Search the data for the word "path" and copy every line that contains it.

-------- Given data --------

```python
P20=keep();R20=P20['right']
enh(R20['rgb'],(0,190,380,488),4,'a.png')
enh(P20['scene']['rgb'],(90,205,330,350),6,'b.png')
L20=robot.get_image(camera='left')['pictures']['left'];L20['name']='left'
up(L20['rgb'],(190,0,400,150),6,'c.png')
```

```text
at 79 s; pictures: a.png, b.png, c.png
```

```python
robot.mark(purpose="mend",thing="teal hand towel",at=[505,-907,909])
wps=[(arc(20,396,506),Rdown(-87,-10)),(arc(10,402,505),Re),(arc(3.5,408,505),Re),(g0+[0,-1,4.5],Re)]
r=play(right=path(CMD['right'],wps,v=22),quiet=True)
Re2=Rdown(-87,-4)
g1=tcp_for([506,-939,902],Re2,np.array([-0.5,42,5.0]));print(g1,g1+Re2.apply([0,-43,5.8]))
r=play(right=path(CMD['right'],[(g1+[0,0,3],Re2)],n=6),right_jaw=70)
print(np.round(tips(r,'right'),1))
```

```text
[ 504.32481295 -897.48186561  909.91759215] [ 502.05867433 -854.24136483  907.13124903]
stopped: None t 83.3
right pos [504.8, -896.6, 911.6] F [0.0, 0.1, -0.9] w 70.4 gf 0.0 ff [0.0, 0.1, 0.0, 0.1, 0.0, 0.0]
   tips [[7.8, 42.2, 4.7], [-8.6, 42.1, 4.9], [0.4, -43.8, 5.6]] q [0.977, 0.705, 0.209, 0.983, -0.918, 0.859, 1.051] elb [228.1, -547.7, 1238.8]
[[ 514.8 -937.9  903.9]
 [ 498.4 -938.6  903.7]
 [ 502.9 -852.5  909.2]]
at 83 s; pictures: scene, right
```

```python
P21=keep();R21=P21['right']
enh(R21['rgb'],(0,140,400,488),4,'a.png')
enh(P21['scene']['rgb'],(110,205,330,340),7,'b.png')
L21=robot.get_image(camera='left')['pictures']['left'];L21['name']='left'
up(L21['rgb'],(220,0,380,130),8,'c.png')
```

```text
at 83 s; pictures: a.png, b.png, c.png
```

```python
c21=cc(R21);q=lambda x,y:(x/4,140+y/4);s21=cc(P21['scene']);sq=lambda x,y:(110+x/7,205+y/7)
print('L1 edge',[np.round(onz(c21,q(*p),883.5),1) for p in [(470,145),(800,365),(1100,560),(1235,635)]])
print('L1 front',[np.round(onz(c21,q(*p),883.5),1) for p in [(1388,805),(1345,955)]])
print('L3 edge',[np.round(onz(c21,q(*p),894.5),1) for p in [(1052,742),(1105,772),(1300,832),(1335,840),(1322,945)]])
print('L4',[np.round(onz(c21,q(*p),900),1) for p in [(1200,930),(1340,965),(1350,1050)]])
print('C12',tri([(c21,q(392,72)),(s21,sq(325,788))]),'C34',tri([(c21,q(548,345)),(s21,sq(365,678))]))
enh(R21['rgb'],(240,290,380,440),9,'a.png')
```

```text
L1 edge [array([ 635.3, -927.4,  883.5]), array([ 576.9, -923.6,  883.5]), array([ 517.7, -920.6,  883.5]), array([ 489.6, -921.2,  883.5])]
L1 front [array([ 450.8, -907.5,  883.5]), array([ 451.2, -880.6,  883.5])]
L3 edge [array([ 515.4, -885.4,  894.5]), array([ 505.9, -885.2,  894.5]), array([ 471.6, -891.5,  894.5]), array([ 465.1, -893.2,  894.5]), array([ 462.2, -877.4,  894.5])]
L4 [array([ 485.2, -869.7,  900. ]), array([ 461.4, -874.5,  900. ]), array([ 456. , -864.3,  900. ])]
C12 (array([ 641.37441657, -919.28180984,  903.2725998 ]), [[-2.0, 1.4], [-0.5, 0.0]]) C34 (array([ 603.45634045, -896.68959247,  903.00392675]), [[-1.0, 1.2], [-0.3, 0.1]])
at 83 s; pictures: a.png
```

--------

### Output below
r=play(right=path(CMD['right'],wps,v=22),quiet=True)
r=play(right=path(CMD['right'],[(g1+[0,0,3],Re2)],n=6),right_jaw=70)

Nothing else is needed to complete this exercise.